Calgary-based Husky Energy on Wednesday agreed to purchase a package of natural gas properties in west central Alberta that would nearly double the company's land base in the region and extend the use of its Ram River Gas Plant.

The Ram River Plant and its extensive infrastructure of gathering pipelines, transmission systems and rail lines, provide a strategic base for natural gas exploration and development. The region is an active exploration and production area for other producers and the plant provides additional revenue-generating opportunities by processing third-party natural gas.

The acquisition, expected to close with an unnamed party in the next two months, would add more than 65 MMcf/d to Husky's production base and contribute 37,000 boe of proven reserves and 11,700 boe of probable reserves. No financial details were disclosed.

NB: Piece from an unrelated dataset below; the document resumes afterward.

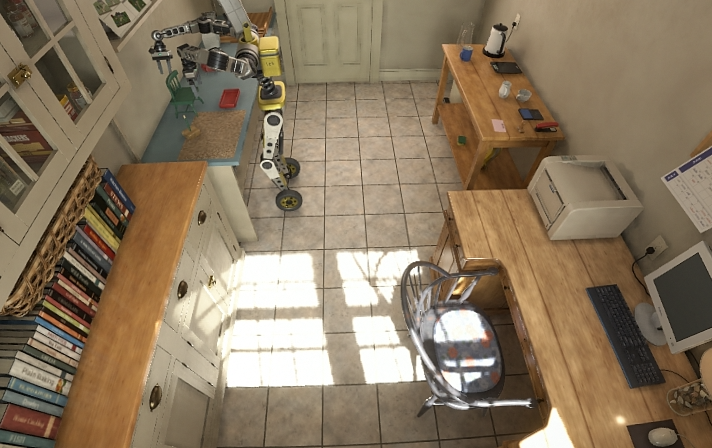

"As part of our heightened focus on growing near-term production, Husky has initiated a strategy to accelerate near-term production opportunities and to leverage our balance sheet capability in order to make acquisitions that fit with our business competence," said CEO Asim Ghosh. "This agreement represents an important step in executing that strategy."

The Ram River region in Alberta's Foothills is a core gas producing area for Husky, where it currently produces 50 MMcf/d. The acquisition would add 160,000 acres of land to the company's holdings, including 122,000 undeveloped acres, nearly doubling Husky's current land holdings in the region.

The Ram River Gas Plant processes a "significant" portion of the production that is being acquired, and over a five-year period, further production from the acquired properties would be integrated into the plant, according to the company.

"This is an important acquisition that adds to our natural gas production and reserves in an area where we have significant gas gathering and processing infrastructure," said Ghosh.